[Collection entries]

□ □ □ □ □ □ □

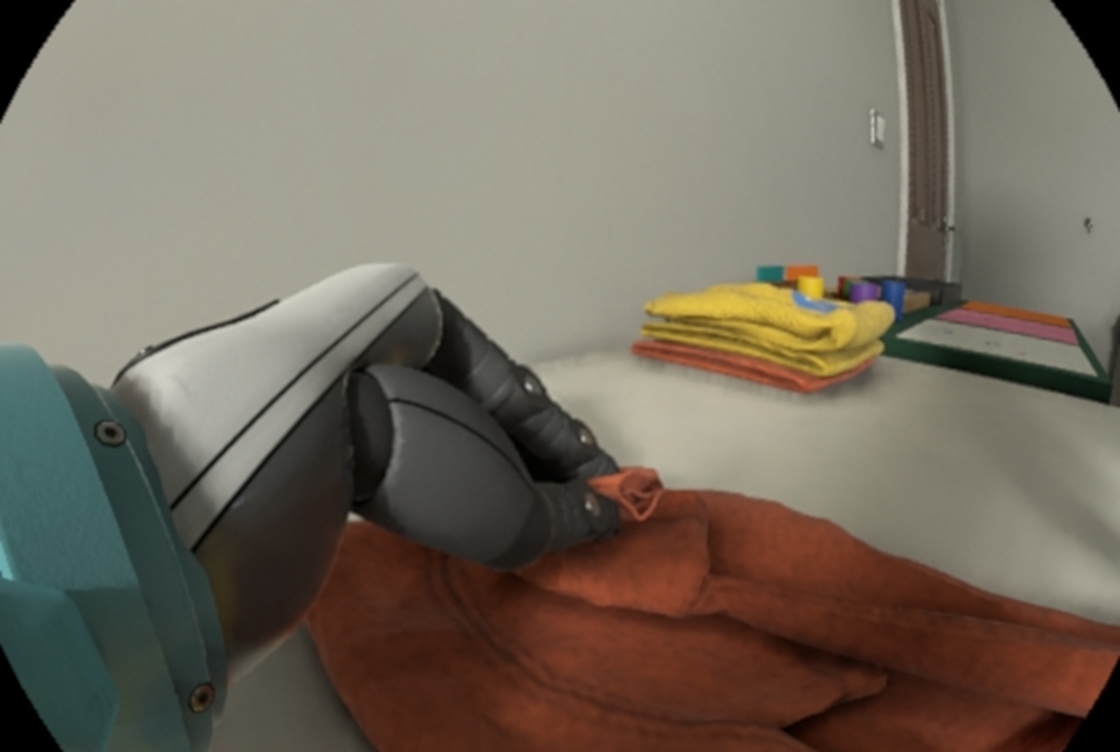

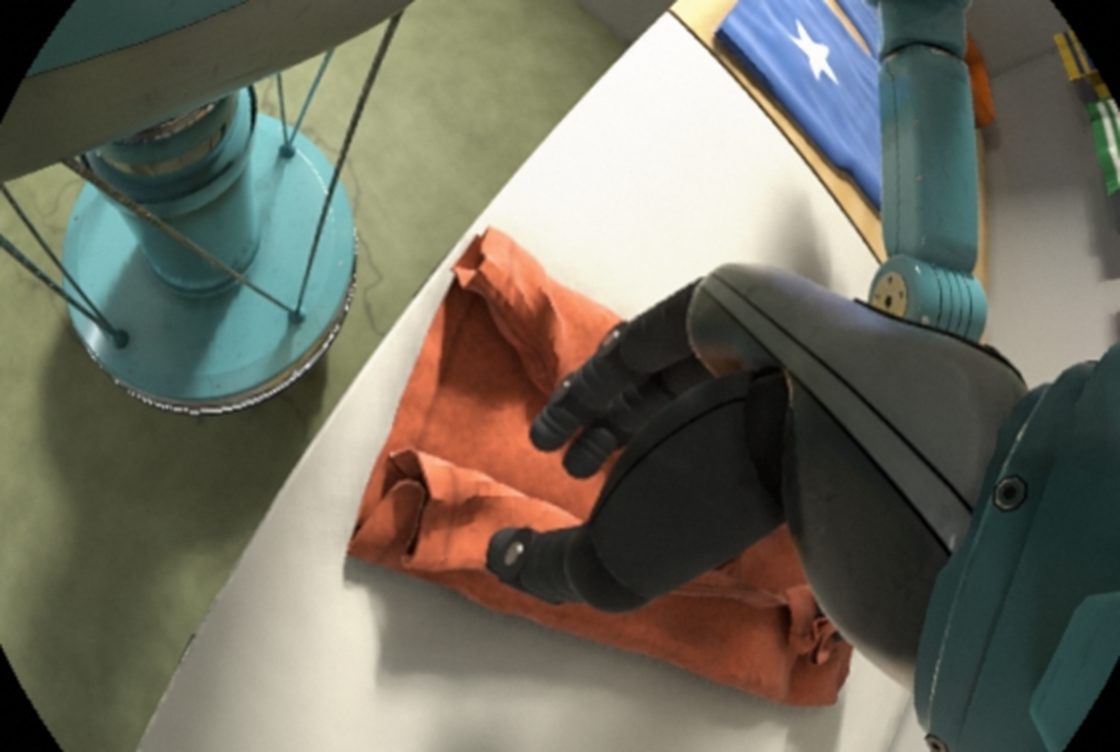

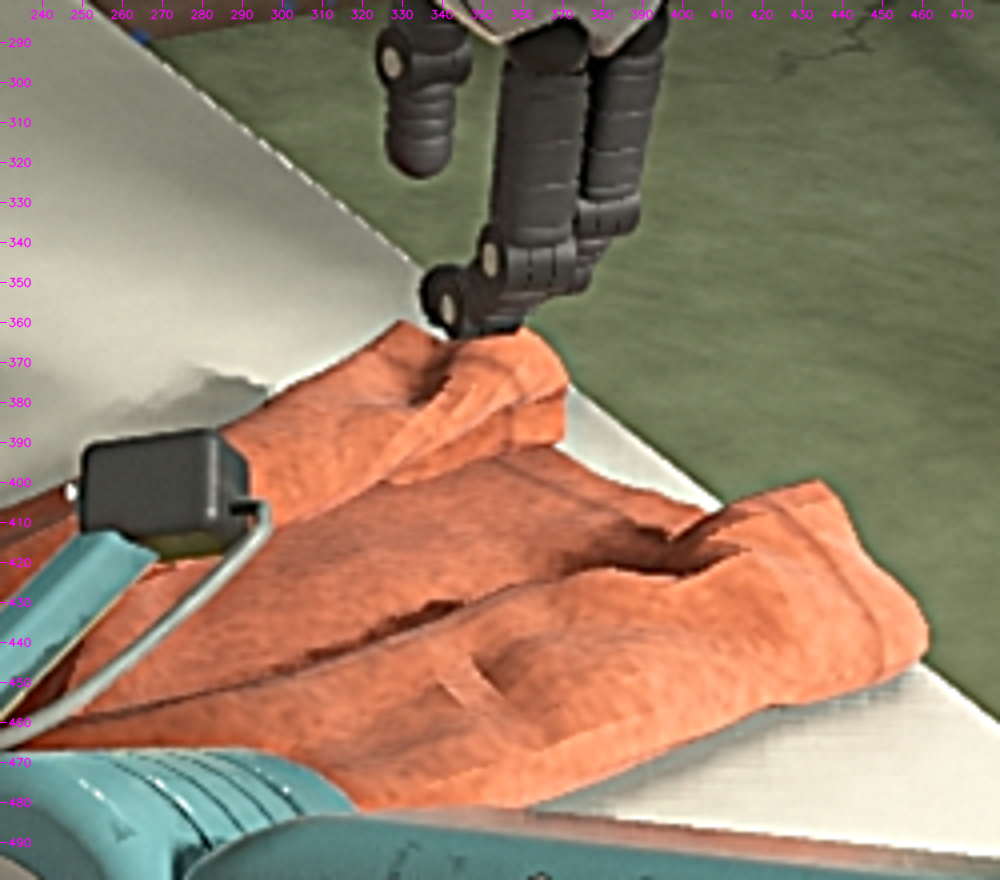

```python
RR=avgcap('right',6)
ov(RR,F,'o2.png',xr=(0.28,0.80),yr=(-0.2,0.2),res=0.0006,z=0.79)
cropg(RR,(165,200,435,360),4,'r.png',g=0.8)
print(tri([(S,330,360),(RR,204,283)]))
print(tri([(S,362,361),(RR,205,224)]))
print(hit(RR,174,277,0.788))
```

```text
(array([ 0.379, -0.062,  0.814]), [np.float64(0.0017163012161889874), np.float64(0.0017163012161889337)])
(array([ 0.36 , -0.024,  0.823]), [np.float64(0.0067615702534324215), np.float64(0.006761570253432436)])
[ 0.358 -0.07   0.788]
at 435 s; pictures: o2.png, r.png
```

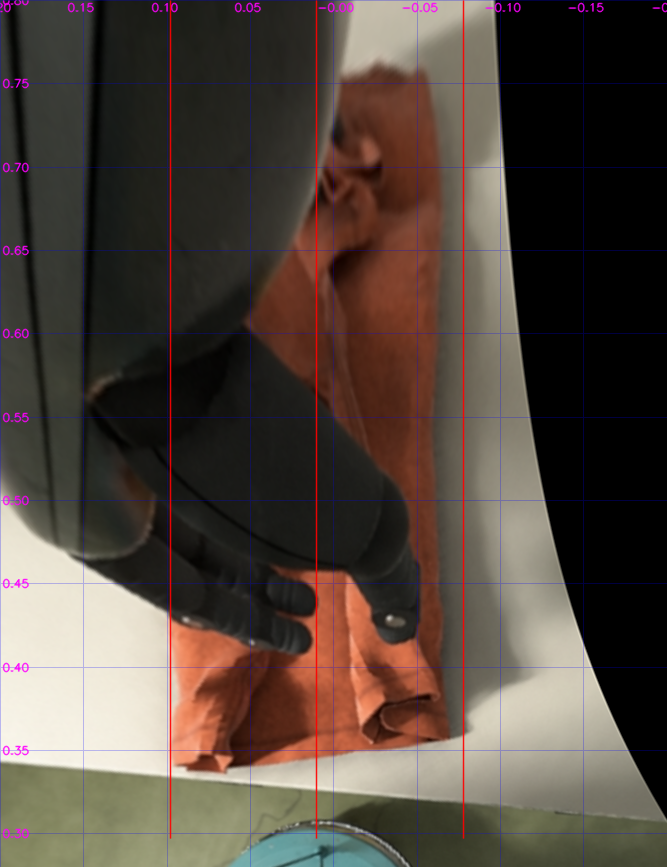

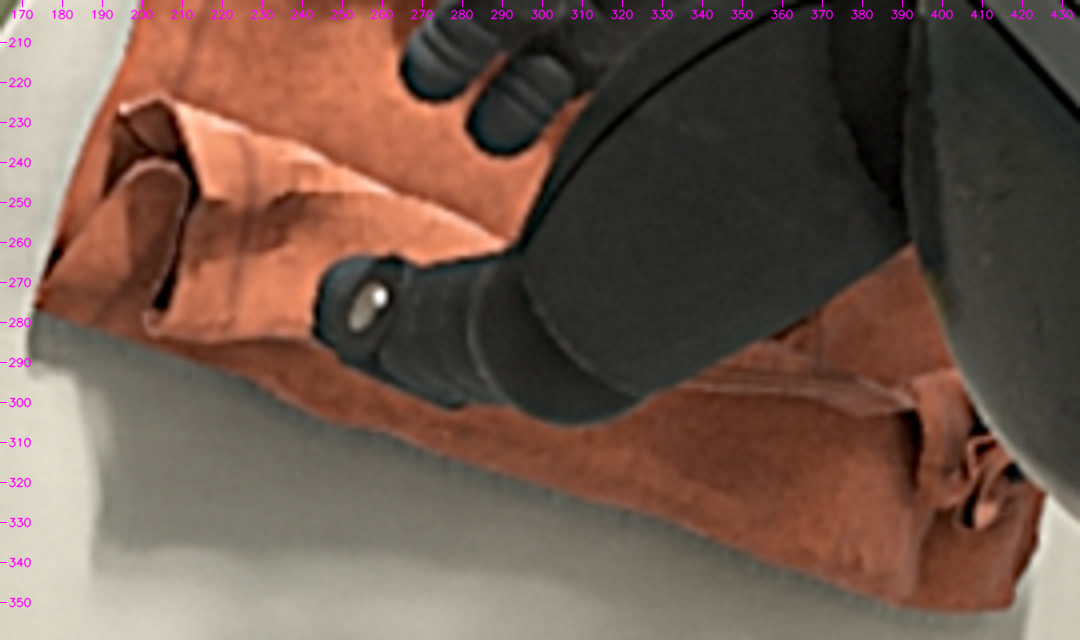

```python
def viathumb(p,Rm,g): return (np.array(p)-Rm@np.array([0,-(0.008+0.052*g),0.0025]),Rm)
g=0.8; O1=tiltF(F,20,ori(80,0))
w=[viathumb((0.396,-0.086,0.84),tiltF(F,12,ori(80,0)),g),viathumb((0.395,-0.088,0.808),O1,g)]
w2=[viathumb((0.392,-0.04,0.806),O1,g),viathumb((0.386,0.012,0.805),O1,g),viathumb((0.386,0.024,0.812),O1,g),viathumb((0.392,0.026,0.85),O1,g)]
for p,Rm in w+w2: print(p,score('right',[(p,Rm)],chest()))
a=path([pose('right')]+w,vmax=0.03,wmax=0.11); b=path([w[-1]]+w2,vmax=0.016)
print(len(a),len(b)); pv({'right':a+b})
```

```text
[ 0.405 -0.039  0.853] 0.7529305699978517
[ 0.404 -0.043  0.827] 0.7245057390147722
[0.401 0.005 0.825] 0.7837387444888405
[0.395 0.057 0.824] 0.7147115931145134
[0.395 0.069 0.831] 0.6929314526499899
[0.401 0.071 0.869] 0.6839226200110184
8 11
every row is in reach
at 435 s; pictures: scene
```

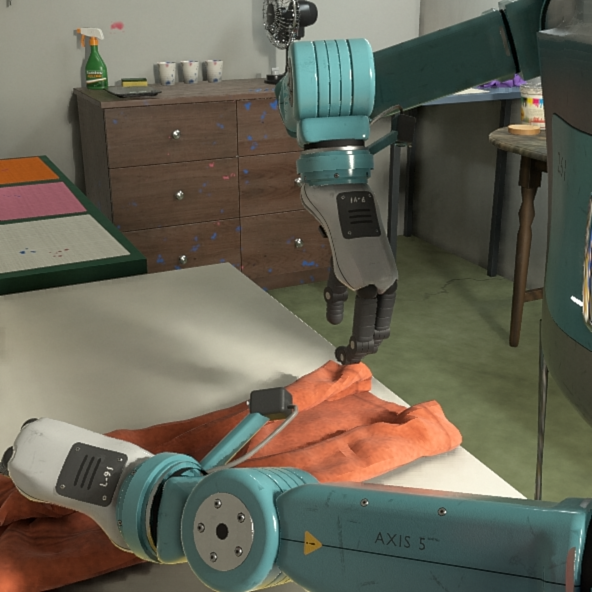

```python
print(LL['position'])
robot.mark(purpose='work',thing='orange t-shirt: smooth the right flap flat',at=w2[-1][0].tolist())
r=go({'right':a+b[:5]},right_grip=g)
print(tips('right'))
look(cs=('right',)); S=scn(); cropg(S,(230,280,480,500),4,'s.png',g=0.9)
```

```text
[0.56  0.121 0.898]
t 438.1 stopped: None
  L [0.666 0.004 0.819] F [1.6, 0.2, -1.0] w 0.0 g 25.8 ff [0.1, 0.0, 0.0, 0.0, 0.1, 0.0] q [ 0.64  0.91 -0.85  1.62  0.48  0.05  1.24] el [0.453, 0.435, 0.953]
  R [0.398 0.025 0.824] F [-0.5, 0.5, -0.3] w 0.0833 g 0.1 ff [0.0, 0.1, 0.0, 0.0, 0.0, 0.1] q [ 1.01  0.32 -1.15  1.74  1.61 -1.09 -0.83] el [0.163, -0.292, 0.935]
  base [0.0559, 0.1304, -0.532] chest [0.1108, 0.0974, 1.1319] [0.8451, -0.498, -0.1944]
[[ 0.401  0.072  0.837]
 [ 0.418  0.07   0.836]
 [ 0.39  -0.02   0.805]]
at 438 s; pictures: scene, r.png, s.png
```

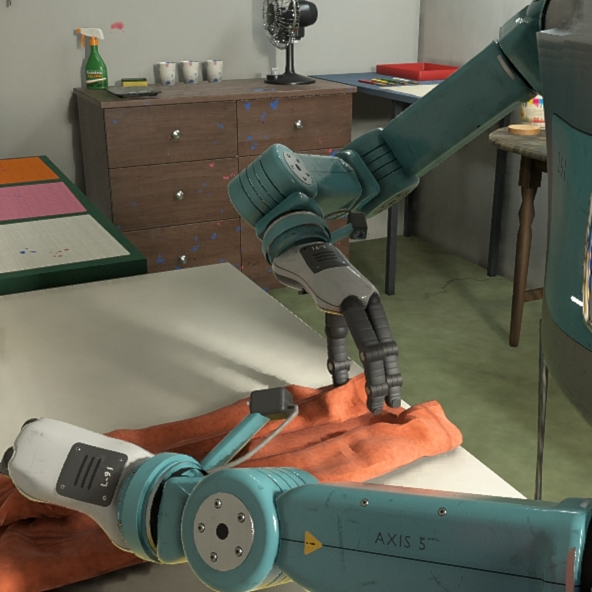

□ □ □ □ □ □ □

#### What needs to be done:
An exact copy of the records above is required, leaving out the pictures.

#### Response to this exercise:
```python
RR=avgcap('right',6)
ov(RR,F,'o2.png',xr=(0.28,0.80),yr=(-0.2,0.2),res=0.0006,z=0.79)
cropg(RR,(165,200,435,360),4,'r.png',g=0.8)
print(tri([(S,330,360),(RR,204,283)]))
print(tri([(S,362,361),(RR,205,224)]))
print(hit(RR,174,277,0.788))
```

```text
(array([ 0.379, -0.062,  0.814]), [np.float64(0.0017163012161889874), np.float64(0.0017163012161889337)])
(array([ 0.36 , -0.024,  0.823]), [np.float64(0.0067615702534324215), np.float64(0.006761570253432436)])
[ 0.358 -0.07   0.788]
at 435 s; pictures: o2.png, r.png
```



```python
def viathumb(p,Rm,g): return (np.array(p)-Rm@np.array([0,-(0.008+0.052*g),0.0025]),Rm)
g=0.8; O1=tiltF(F,20,ori(80,0))
w=[viathumb((0.396,-0.086,0.84),tiltF(F,12,ori(80,0)),g),viathumb((0.395,-0.088,0.808),O1,g)]
w2=[viathumb((0.392,-0.04,0.806),O1,g),viathumb((0.386,0.012,0.805),O1,g),viathumb((0.386,0.024,0.812),O1,g),viathumb((0.392,0.026,0.85),O1,g)]
for p,Rm in w+w2: print(p,score('right',[(p,Rm)],chest()))
a=path([pose('right')]+w,vmax=0.03,wmax=0.11); b=path([w[-1]]+w2,vmax=0.016)
print(len(a),len(b)); pv({'right':a+b})
```

```text
[ 0.405 -0.039  0.853] 0.7529305699978517
[ 0.404 -0.043  0.827] 0.7245057390147722
[0.401 0.005 0.825] 0.7837387444888405
[0.395 0.057 0.824] 0.7147115931145134
[0.395 0.069 0.831] 0.6929314526499899
[0.401 0.071 0.869] 0.6839226200110184
8 11
every row is in reach
at 435 s; pictures: scene
```


```python
print(LL['position'])
robot.mark(purpose='work',thing='orange t-shirt: smooth the right flap flat',at=w2[-1][0].tolist())
r=go({'right':a+b[:5]},right_grip=g)
print(tips('right'))
look(cs=('right',)); S=scn(); cropg(S,(230,280,480,500),4,'s.png',g=0.9)
```

```text
[0.56  0.121 0.898]
t 438.1 stopped: None
  L [0.666 0.004 0.819] F [1.6, 0.2, -1.0] w 0.0 g 25.8 ff [0.1, 0.0, 0.0, 0.0, 0.1, 0.0] q [ 0.64  0.91 -0.85  1.62  0.48  0.05  1.24] el [0.453, 0.435, 0.953]
  R [0.398 0.025 0.824] F [-0.5, 0.5, -0.3] w 0.0833 g 0.1 ff [0.0, 0.1, 0.0, 0.0, 0.0, 0.1] q [ 1.01  0.32 -1.15  1.74  1.61 -1.09 -0.83] el [0.163, -0.292, 0.935]
  base [0.0559, 0.1304, -0.532] chest [0.1108, 0.0974, 1.1319] [0.8451, -0.498, -0.1944]
[[ 0.401  0.072  0.837]
 [ 0.418  0.07   0.836]
 [ 0.39  -0.02   0.805]]
at 438 s; pictures: scene, r.png, s.png
```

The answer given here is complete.